И я понимаю его. Но был бы рад — не понимать.

                ---

          Лейли уже тяжело передвигаться. Почти всё время мы проводим дома. Начались кровотечения, участились боли в суставах, в области распухшей селезёнки — и мне страшно наблюдать, как она медленно уходит. День за днём, не спектаклем, не рывком — а как гаснущий огонь, которого уже не хватит, чтобы разогреть хоть один угол этой комнаты.

          Заботы «Улицы четырёхсот тридцати шести шагов» взвалила на себя Гульшан. Пришлось всё рассказать. Всё равно — рано или поздно это стало бы её делом. Моё дело — быть рядом с Лейли. Просто быть. Смотреть, как она спит, как держит книгу вверх ногами, как пьёт воду маленькими глотками. Просто быть рядом. Этого должно быть достаточно, но это — не спасает.

          Гульшан приносит еду. Я почти не выхожу. Иногда — во двор покурить. Иногда — в магазин. Но всё реже. Боюсь, что не успею вернуться. И каждый раз, когда всё же успеваю, кажется, что я врываюсь в комнату с запахом жизни — зимней свежестью старых бакинских аллей, уличной пыли, чужого смеха. А она — сидит в кресле, укутанная в плед, на который её не раз тошнило. Я меняю этот плед каждый день. Стираю, сушу, вывешиваю. И всё равно мне кажется, что он пахнет вчерашним. Я чувствую — и уверен, что она тоже. Я бы почувствовал, будь я на её месте.

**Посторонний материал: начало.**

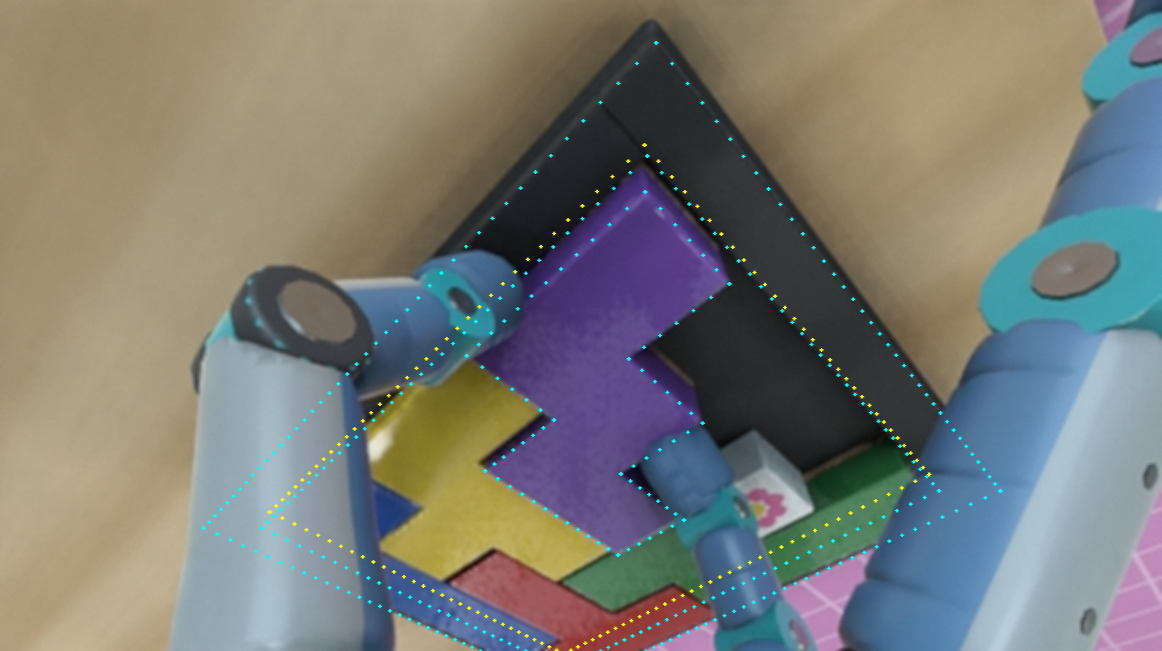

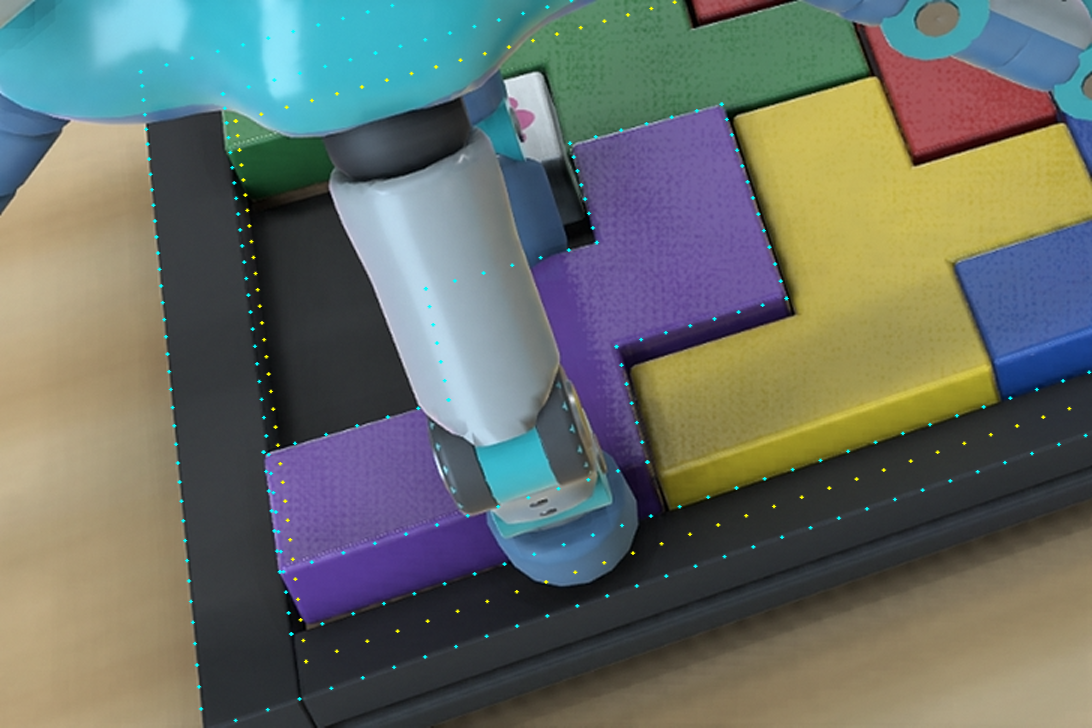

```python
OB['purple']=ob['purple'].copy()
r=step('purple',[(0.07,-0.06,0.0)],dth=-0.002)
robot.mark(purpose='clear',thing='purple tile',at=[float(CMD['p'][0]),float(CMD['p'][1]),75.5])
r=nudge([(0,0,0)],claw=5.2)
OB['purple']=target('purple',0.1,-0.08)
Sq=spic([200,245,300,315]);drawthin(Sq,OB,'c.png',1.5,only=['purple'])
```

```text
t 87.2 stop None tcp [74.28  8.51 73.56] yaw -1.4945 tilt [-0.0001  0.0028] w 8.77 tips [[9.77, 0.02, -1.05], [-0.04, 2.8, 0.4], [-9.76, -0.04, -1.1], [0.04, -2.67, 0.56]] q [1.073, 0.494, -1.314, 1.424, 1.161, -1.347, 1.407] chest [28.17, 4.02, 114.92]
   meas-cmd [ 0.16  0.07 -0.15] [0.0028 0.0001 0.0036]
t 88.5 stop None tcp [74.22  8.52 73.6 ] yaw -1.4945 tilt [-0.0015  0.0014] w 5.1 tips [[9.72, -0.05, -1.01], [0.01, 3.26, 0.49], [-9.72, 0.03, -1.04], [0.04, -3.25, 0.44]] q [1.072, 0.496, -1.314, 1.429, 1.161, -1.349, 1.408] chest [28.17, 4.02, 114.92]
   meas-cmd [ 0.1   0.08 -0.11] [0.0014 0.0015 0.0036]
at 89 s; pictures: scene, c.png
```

          Иногда мне хочется просто взять её на руки, отнести на набережную, посадить на лавочку, укрыть шарфом. Чтобы рядом шумело море, и она хотя бы на миг забыла, что умирает. Но она отказывается. Только иногда выходит на балкон, укутанная, с энциклопедией в руках, как будто эти лишние знания ещё могут пригодиться ей… потом. Она говорит, что читает, но я знаю — просто держит книгу, чтобы не распасться. А я сижу рядом, на подоконнике, ноги вытянуты к перилам. Прошу: «Прочти мне что-нибудь интересное». И она читает.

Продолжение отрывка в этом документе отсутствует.